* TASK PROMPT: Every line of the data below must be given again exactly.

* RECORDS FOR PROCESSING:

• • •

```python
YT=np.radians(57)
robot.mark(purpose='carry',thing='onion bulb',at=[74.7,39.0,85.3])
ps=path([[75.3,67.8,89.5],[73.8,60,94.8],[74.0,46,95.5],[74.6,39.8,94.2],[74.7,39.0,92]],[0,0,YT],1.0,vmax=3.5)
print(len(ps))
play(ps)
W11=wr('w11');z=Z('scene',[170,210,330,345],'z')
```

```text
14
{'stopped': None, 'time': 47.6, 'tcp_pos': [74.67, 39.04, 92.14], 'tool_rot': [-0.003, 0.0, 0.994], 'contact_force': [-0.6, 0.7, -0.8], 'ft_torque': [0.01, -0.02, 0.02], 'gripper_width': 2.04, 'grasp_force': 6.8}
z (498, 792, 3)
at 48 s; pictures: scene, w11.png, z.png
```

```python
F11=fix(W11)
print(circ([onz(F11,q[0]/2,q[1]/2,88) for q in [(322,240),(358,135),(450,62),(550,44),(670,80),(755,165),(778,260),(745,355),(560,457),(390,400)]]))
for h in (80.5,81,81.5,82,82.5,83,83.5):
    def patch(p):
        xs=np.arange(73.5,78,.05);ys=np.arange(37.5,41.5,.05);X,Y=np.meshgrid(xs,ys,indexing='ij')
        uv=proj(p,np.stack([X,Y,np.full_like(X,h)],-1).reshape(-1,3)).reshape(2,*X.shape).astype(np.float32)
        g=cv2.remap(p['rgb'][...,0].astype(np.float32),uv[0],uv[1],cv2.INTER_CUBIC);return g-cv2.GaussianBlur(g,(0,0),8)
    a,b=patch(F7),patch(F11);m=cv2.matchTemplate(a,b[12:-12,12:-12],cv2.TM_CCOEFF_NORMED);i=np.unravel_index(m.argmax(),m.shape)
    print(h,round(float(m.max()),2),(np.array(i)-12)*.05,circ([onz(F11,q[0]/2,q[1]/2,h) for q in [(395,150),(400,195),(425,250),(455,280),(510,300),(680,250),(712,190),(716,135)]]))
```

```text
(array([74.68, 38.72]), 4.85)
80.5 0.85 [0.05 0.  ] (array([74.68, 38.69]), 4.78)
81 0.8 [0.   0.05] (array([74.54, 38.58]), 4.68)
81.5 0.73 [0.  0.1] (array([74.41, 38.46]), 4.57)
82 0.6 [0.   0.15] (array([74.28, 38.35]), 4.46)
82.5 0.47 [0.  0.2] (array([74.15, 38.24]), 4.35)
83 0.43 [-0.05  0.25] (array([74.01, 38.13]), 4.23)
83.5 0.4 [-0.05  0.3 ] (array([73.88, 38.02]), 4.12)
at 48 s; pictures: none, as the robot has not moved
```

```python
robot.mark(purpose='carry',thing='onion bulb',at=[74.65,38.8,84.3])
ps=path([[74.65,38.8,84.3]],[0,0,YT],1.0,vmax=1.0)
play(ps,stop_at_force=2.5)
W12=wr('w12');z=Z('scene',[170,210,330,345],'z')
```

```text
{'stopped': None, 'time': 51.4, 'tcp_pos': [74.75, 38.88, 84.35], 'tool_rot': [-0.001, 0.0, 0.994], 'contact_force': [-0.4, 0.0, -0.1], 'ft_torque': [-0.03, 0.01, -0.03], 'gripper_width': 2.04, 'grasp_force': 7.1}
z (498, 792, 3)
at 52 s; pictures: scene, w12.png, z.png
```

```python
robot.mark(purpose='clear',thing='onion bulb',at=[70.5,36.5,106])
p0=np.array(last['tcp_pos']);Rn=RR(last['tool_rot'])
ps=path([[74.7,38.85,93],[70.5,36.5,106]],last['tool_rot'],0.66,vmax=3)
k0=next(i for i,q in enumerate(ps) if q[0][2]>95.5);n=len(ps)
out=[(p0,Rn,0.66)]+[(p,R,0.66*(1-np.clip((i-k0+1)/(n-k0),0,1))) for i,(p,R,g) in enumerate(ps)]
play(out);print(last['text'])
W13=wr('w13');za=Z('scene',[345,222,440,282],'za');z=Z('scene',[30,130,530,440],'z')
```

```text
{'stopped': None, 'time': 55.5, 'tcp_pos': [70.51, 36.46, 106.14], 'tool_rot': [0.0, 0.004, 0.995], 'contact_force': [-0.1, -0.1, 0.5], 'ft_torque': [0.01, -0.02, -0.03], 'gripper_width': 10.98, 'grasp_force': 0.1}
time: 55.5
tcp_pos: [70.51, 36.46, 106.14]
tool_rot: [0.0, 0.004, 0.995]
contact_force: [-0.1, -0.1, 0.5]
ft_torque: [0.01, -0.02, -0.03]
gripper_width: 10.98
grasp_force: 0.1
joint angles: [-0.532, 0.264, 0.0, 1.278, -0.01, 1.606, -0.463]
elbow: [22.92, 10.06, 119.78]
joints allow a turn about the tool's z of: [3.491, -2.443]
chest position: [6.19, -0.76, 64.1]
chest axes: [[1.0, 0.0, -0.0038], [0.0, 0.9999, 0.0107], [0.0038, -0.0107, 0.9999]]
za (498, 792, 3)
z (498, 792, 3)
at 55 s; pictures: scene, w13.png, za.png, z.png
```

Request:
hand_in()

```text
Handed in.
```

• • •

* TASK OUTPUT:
```python
YT=np.radians(57)
robot.mark(purpose='carry',thing='onion bulb',at=[74.7,39.0,85.3])
ps=path([[75.3,67.8,89.5],[73.8,60,94.8],[74.0,46,95.5],[74.6,39.8,94.2],[74.7,39.0,92]],[0,0,YT],1.0,vmax=3.5)
print(len(ps))
play(ps)
W11=wr('w11');z=Z('scene',[170,210,330,345],'z')
```

```text
14
{'stopped': None, 'time': 47.6, 'tcp_pos': [74.67, 39.04, 92.14], 'tool_rot': [-0.003, 0.0, 0.994], 'contact_force': [-0.6, 0.7, -0.8], 'ft_torque': [0.01, -0.02, 0.02], 'gripper_width': 2.04, 'grasp_force': 6.8}
z (498, 792, 3)
at 48 s; pictures: scene, w11.png, z.png
```

```python
F11=fix(W11)
print(circ([onz(F11,q[0]/2,q[1]/2,88) for q in [(322,240),(358,135),(450,62),(550,44),(670,80),(755,165),(778,260),(745,355),(560,457),(390,400)]]))
for h in (80.5,81,81.5,82,82.5,83,83.5):
    def patch(p):
        xs=np.arange(73.5,78,.05);ys=np.arange(37.5,41.5,.05);X,Y=np.meshgrid(xs,ys,indexing='ij')
        uv=proj(p,np.stack([X,Y,np.full_like(X,h)],-1).reshape(-1,3)).reshape(2,*X.shape).astype(np.float32)
        g=cv2.remap(p['rgb'][...,0].astype(np.float32),uv[0],uv[1],cv2.INTER_CUBIC);return g-cv2.GaussianBlur(g,(0,0),8)
    a,b=patch(F7),patch(F11);m=cv2.matchTemplate(a,b[12:-12,12:-12],cv2.TM_CCOEFF_NORMED);i=np.unravel_index(m.argmax(),m.shape)
    print(h,round(float(m.max()),2),(np.array(i)-12)*.05,circ([onz(F11,q[0]/2,q[1]/2,h) for q in [(395,150),(400,195),(425,250),(455,280),(510,300),(680,250),(712,190),(716,135)]]))
```

```text
(array([74.68, 38.72]), 4.85)
80.5 0.85 [0.05 0.  ] (array([74.68, 38.69]), 4.78)
81 0.8 [0.   0.05] (array([74.54, 38.58]), 4.68)
81.5 0.73 [0.  0.1] (array([74.41, 38.46]), 4.57)
82 0.6 [0.   0.15] (array([74.28, 38.35]), 4.46)
82.5 0.47 [0.  0.2] (array([74.15, 38.24]), 4.35)
83 0.43 [-0.05  0.25] (array([74.01, 38.13]), 4.23)
83.5 0.4 [-0.05  0.3 ] (array([73.88, 38.02]), 4.12)
at 48 s; pictures: none, as the robot has not moved
```

```python
robot.mark(purpose='carry',thing='onion bulb',at=[74.65,38.8,84.3])
ps=path([[74.65,38.8,84.3]],[0,0,YT],1.0,vmax=1.0)
play(ps,stop_at_force=2.5)
W12=wr('w12');z=Z('scene',[170,210,330,345],'z')
```

```text
{'stopped': None, 'time': 51.4, 'tcp_pos': [74.75, 38.88, 84.35], 'tool_rot': [-0.001, 0.0, 0.994], 'contact_force': [-0.4, 0.0, -0.1], 'ft_torque': [-0.03, 0.01, -0.03], 'gripper_width': 2.04, 'grasp_force': 7.1}
z (498, 792, 3)
at 52 s; pictures: scene, w12.png, z.png
```

```python
robot.mark(purpose='clear',thing='onion bulb',at=[70.5,36.5,106])
p0=np.array(last['tcp_pos']);Rn=RR(last['tool_rot'])
ps=path([[74.7,38.85,93],[70.5,36.5,106]],last['tool_rot'],0.66,vmax=3)
k0=next(i for i,q in enumerate(ps) if q[0][2]>95.5);n=len(ps)
out=[(p0,Rn,0.66)]+[(p,R,0.66*(1-np.clip((i-k0+1)/(n-k0),0,1))) for i,(p,R,g) in enumerate(ps)]
play(out);print(last['text'])
W13=wr('w13');za=Z('scene',[345,222,440,282],'za');z=Z('scene',[30,130,530,440],'z')
```

```text
{'stopped': None, 'time': 55.5, 'tcp_pos': [70.51, 36.46, 106.14], 'tool_rot': [0.0, 0.004, 0.995], 'contact_force': [-0.1, -0.1, 0.5], 'ft_torque': [0.01, -0.02, -0.03], 'gripper_width': 10.98, 'grasp_force': 0.1}
time: 55.5
tcp_pos: [70.51, 36.46, 106.14]
tool_rot: [0.0, 0.004, 0.995]
contact_force: [-0.1, -0.1, 0.5]
ft_torque: [0.01, -0.02, -0.03]
gripper_width: 10.98
grasp_force: 0.1
joint angles: [-0.532, 0.264, 0.0, 1.278, -0.01, 1.606, -0.463]
elbow: [22.92, 10.06, 119.78]
joints allow a turn about the tool's z of: [3.491, -2.443]
chest position: [6.19, -0.76, 64.1]
chest axes: [[1.0, 0.0, -0.0038], [0.0, 0.9999, 0.0107], [0.0038, -0.0107, 0.9999]]
za (498, 792, 3)
z (498, 792, 3)
at 55 s; pictures: scene, w13.png, za.png, z.png
```

Request:
hand_in()

```text
Handed in.
```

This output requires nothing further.